If I have done a poor job of describing how these people and events created a cascade of unremitting reasons in my mind to want to improve as a runner, hopefully the fact that I have tried is convincing enough. I’m just lucky to have wandered across all of it by being in the right place at the right time, and with, critically, the right “mid-level” people around to create meaningful connections between my own endeavors at the elite world. Few of us can be world-class, but a lot of us can be world-class “mid-level” types who strive to see the most interested young runners put in contact with the ideal sources of motivational wisdom, suited to their individual needs.

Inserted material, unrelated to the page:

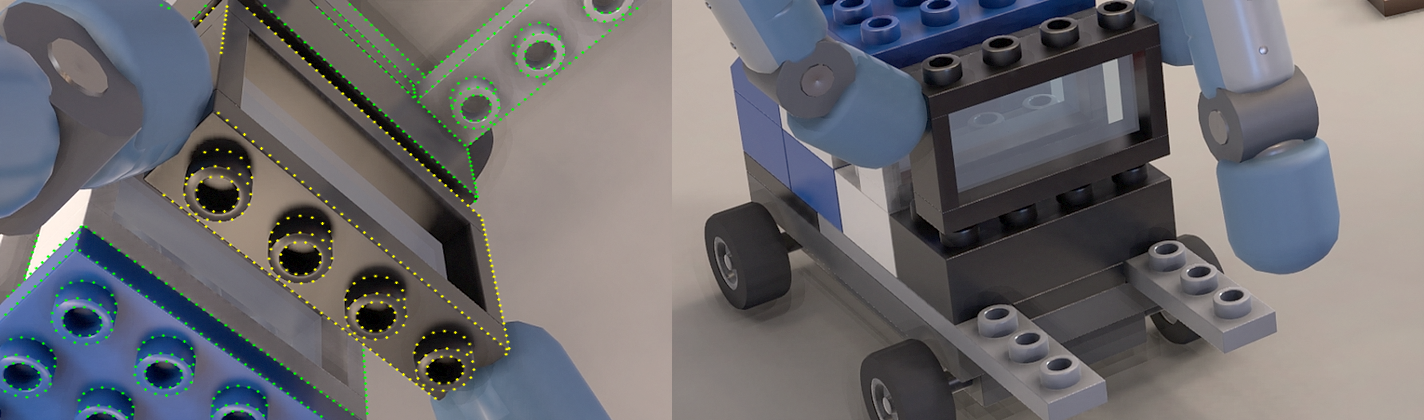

Joan Benoit Samuelson’s career was—is—characterized by a rare combination of ill-timed injuries and longevity, the sum or product of which can only be determination. Benoit Samuelson ran the 2019 Boston Marathon with the aim of coming within 40 minutes of 2:35:15, the time that had netted Benoit Samuelson her first Boston Marathon victory 40 years earlier. She reached that goal with over eleven minutes to spare, running a remarkable 3:04:00 a month before turning 62.
Determination.
Benoit Samuelson didn’t need to hang around competitive running for as long as she has to establish this about herself, but she did anyway. Maybe it was inevitable, like the persistent march of women’s running itself into modernity. I don’t doubt that, despite my unbridled distaste for insincere or self-dealing forms of “social justice,” twenty years from now, we* will all look back on today as a time when much progress in the area of female athlete development needed to be made, as a lot of bad actors, almost all of them male and bumbling along below most people’s radar, remain in need of expulsion from the sport.
As for the way I perceived Benoit Samuelson and the way she described herself—her training and her competitive mindset—maybe it’s her droll Mainer style, but she always had a kind of “other side” quality to her, as if she couldn’t quite tell you why she was so great even though she wanted to.

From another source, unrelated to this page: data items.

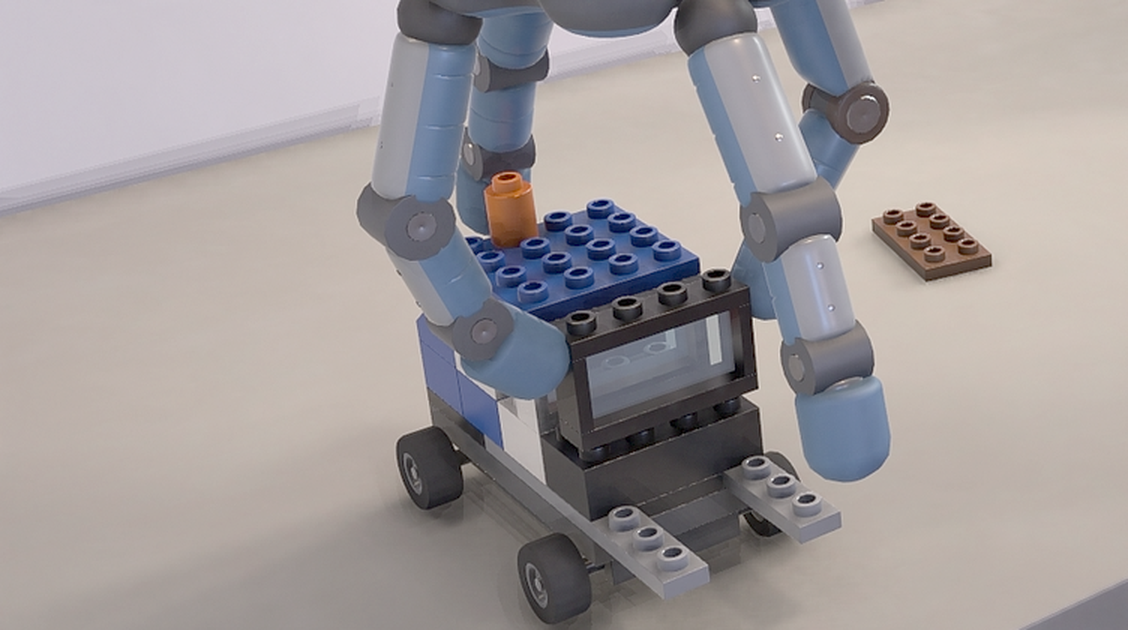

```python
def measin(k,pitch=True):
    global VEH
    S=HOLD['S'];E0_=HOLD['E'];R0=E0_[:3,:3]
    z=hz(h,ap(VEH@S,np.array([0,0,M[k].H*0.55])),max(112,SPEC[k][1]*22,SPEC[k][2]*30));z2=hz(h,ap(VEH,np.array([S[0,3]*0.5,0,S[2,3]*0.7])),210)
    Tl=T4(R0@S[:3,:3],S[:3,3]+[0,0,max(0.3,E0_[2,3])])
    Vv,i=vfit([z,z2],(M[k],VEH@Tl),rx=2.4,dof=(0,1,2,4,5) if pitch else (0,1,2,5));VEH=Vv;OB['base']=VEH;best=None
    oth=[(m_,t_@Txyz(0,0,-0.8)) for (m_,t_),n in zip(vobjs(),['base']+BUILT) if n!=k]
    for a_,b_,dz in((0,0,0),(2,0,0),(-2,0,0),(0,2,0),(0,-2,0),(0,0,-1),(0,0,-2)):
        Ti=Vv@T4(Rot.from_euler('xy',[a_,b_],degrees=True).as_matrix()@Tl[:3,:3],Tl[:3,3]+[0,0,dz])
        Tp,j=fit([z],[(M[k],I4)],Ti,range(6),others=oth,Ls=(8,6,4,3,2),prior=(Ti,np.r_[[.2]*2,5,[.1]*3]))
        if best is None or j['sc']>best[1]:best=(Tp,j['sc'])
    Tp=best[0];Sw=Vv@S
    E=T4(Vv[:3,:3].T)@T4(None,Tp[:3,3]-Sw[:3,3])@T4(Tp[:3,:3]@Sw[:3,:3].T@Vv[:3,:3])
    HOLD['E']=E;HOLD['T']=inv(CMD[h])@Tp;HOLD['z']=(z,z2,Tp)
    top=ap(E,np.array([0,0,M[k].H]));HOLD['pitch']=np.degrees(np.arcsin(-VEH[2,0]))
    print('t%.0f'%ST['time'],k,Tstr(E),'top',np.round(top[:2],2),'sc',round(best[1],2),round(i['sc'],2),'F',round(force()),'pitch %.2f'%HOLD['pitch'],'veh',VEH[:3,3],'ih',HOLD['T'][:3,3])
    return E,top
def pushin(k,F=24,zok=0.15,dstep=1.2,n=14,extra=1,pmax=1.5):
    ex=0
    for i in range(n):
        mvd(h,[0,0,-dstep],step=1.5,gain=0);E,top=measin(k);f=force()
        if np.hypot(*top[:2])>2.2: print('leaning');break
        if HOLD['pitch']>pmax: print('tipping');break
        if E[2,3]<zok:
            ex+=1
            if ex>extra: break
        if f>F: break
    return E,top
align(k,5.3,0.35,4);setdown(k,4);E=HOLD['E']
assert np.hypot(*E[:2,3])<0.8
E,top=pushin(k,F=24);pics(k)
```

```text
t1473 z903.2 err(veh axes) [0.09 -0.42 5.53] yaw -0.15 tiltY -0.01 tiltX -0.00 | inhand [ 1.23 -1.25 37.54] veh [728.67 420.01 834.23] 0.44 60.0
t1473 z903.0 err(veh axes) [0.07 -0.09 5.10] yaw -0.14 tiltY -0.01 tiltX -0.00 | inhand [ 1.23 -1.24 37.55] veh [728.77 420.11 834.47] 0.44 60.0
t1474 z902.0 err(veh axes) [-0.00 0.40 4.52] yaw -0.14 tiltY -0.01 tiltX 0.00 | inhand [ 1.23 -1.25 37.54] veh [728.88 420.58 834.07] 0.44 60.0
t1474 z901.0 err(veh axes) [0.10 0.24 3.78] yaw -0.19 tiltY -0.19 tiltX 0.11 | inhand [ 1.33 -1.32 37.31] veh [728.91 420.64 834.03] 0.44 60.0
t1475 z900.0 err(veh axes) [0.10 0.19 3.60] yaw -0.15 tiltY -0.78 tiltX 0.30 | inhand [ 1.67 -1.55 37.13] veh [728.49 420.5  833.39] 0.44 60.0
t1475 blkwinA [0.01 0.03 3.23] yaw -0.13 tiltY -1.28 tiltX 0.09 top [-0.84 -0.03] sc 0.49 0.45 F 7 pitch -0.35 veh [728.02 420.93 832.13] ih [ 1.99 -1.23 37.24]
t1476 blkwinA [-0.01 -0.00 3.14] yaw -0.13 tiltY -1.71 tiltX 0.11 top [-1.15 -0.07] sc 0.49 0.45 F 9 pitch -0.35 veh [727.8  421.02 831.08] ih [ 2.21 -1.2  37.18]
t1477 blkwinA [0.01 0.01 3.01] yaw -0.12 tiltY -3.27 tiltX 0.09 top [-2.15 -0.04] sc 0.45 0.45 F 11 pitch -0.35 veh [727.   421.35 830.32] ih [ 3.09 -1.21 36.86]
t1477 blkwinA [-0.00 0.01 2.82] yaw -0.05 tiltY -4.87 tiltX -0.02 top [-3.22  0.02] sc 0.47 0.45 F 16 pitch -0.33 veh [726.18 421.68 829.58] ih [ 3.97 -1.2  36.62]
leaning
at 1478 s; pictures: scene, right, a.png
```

If she wasn’t a true one-of-a-kind, it’s hard to imagine who in today’s ranks, or in future ones, could really be another Joanie. Some of that is because certain firsts can’t be re-achieved, but it’s mostly because of her stamp over such a long period on so many good things, not the least of which was founding the Beach to Beacon 10K. And winning the Falmouth Road Race for the first of six times in 1976, when she was nineteen years old. And…
Nah. There will never be a runner like Joan Benoit Samuelson again.
I prefer to bury this in a footnote, but throughout her Athletics West career, Bob Sevene was reportedly grateful that JBS was training on the East Coast rather than in Oregon with her clubmates. Start reading at page 42 of this document and you’ll quickly learn why. A lot of the events described have been related to me directly by multiple sources over the years, and among oldsters they simply represent sadly common knowledge. The lessons of history are powerful indeed, but unfortunately, many of the eyes and ears of today can’t even learn from the present.